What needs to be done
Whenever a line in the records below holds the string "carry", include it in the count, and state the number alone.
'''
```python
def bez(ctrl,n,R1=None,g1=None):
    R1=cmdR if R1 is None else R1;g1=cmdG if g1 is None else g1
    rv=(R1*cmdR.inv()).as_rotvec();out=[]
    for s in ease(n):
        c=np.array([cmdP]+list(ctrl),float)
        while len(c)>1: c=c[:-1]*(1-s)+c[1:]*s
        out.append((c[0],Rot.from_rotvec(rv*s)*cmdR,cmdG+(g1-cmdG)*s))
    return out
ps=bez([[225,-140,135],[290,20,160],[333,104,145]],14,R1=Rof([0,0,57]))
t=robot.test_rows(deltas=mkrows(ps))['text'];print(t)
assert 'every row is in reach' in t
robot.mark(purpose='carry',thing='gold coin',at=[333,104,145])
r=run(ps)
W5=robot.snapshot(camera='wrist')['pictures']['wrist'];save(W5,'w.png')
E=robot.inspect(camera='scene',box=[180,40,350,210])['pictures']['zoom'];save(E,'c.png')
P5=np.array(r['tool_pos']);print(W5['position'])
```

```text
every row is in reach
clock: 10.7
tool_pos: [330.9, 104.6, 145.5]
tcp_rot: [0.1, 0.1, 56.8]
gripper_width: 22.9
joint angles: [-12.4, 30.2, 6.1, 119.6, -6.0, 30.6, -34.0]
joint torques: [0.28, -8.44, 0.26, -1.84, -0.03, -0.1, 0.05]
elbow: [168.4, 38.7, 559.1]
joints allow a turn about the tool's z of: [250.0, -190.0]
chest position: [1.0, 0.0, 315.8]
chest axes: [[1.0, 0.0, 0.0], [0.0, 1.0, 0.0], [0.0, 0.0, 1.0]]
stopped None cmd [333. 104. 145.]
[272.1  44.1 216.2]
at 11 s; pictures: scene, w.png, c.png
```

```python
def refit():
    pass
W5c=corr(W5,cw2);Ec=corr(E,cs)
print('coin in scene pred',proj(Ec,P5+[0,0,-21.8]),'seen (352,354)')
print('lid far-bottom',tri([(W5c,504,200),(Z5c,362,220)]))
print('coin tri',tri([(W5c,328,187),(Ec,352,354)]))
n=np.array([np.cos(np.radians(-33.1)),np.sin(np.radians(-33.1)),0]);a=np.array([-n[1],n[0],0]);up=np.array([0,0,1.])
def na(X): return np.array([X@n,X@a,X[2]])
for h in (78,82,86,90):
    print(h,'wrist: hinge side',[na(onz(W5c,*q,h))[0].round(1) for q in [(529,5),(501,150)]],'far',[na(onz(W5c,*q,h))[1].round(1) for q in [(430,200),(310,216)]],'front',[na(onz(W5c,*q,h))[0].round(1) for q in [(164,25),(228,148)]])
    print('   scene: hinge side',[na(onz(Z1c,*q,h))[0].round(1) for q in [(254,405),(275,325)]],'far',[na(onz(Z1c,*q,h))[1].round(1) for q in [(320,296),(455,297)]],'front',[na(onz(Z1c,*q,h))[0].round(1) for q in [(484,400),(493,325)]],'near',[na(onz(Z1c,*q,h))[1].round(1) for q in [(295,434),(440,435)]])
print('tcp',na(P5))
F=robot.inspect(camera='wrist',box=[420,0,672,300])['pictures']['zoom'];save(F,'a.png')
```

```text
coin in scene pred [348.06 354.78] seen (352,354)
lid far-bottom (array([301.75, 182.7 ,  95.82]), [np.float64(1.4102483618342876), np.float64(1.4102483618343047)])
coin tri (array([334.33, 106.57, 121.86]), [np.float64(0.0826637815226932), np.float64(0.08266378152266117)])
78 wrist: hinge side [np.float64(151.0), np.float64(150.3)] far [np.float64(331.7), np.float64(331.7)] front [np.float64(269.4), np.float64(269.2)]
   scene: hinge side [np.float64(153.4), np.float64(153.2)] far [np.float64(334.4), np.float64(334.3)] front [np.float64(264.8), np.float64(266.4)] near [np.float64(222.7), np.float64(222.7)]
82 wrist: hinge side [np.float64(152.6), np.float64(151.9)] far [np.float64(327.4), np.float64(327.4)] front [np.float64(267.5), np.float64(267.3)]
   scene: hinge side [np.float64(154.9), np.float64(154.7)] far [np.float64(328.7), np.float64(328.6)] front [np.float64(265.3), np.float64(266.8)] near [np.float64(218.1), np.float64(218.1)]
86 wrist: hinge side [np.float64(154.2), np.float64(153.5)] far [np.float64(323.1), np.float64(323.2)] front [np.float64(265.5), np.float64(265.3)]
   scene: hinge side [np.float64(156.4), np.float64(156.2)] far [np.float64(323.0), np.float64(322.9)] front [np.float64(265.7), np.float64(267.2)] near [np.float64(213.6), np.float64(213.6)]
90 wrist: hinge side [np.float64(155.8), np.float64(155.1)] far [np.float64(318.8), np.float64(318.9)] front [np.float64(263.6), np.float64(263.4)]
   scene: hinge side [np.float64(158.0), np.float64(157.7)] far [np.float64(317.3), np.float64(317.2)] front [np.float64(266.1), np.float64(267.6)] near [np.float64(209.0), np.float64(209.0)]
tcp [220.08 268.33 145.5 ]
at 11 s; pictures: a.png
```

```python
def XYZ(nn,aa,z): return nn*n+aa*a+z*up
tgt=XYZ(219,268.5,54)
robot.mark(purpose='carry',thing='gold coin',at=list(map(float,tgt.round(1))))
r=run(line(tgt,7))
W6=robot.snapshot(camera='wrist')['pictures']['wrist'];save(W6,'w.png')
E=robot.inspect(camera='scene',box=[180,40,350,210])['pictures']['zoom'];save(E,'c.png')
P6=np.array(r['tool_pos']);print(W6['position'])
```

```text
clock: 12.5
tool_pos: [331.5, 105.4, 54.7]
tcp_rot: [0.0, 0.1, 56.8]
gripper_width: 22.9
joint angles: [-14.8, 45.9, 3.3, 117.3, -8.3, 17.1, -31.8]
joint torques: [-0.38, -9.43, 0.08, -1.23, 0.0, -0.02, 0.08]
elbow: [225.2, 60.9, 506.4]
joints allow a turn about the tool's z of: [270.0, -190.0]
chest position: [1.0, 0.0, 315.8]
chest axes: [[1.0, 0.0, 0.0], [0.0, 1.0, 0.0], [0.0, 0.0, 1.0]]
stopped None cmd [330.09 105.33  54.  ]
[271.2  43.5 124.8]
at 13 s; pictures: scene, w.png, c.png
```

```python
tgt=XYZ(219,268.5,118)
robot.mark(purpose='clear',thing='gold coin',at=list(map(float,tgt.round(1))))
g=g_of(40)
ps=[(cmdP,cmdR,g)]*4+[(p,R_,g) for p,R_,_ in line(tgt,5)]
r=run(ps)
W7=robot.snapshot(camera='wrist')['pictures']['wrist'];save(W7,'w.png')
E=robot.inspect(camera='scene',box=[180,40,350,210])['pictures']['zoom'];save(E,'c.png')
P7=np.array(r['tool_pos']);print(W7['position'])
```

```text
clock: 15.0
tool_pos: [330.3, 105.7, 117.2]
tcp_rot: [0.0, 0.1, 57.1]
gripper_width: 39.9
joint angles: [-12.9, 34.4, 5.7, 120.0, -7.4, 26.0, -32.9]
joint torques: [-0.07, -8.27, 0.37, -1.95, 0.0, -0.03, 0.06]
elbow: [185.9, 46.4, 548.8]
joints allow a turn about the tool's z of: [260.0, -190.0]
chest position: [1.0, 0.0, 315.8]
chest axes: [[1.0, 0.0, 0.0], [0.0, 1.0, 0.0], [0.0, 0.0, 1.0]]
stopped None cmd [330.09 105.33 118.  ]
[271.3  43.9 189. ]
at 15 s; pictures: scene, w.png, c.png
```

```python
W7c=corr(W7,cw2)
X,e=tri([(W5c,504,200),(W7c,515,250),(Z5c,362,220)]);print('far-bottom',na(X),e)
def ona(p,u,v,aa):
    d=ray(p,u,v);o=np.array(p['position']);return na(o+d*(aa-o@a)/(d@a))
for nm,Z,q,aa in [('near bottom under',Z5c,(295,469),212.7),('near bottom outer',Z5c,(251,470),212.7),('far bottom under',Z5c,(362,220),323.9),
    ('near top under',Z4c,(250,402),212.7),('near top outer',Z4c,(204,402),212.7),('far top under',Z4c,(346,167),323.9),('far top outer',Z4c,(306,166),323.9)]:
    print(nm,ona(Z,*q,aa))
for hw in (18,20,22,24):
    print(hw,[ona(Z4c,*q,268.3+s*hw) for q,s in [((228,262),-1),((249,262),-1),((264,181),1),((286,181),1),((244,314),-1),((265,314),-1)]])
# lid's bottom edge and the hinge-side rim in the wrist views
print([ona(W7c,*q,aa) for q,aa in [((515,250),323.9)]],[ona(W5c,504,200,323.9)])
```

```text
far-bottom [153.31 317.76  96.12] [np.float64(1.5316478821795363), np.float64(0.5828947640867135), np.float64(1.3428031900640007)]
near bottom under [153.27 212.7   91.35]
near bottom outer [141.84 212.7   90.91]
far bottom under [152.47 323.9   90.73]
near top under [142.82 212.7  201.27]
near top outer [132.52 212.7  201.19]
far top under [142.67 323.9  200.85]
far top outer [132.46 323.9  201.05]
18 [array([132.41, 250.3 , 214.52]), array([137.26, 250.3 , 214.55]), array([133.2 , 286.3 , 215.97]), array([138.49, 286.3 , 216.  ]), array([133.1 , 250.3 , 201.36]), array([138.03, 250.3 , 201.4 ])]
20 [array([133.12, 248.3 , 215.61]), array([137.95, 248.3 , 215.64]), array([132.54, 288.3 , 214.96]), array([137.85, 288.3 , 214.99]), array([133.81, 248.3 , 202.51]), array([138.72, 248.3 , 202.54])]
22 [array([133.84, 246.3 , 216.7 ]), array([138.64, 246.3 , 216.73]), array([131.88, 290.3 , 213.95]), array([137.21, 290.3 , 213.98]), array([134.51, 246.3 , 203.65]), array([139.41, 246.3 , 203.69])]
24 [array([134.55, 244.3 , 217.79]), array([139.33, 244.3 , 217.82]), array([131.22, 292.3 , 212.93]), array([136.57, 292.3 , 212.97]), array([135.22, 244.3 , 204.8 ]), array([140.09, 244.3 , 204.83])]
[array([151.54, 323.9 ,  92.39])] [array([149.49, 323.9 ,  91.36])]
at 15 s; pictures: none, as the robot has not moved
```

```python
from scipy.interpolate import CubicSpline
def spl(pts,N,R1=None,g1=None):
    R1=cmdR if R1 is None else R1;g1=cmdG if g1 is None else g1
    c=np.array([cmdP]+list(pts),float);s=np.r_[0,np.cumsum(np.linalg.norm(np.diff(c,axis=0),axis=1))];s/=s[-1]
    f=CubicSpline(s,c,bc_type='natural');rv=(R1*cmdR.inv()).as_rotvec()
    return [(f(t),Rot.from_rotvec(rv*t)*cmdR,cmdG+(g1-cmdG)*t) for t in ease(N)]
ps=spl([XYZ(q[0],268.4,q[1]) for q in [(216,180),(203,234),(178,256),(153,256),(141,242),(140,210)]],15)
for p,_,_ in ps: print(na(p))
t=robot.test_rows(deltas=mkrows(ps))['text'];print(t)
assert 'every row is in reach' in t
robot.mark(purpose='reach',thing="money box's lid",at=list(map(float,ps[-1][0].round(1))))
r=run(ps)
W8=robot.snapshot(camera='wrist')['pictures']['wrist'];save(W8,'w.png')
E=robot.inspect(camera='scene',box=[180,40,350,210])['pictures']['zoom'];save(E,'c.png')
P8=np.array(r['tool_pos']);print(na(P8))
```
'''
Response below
2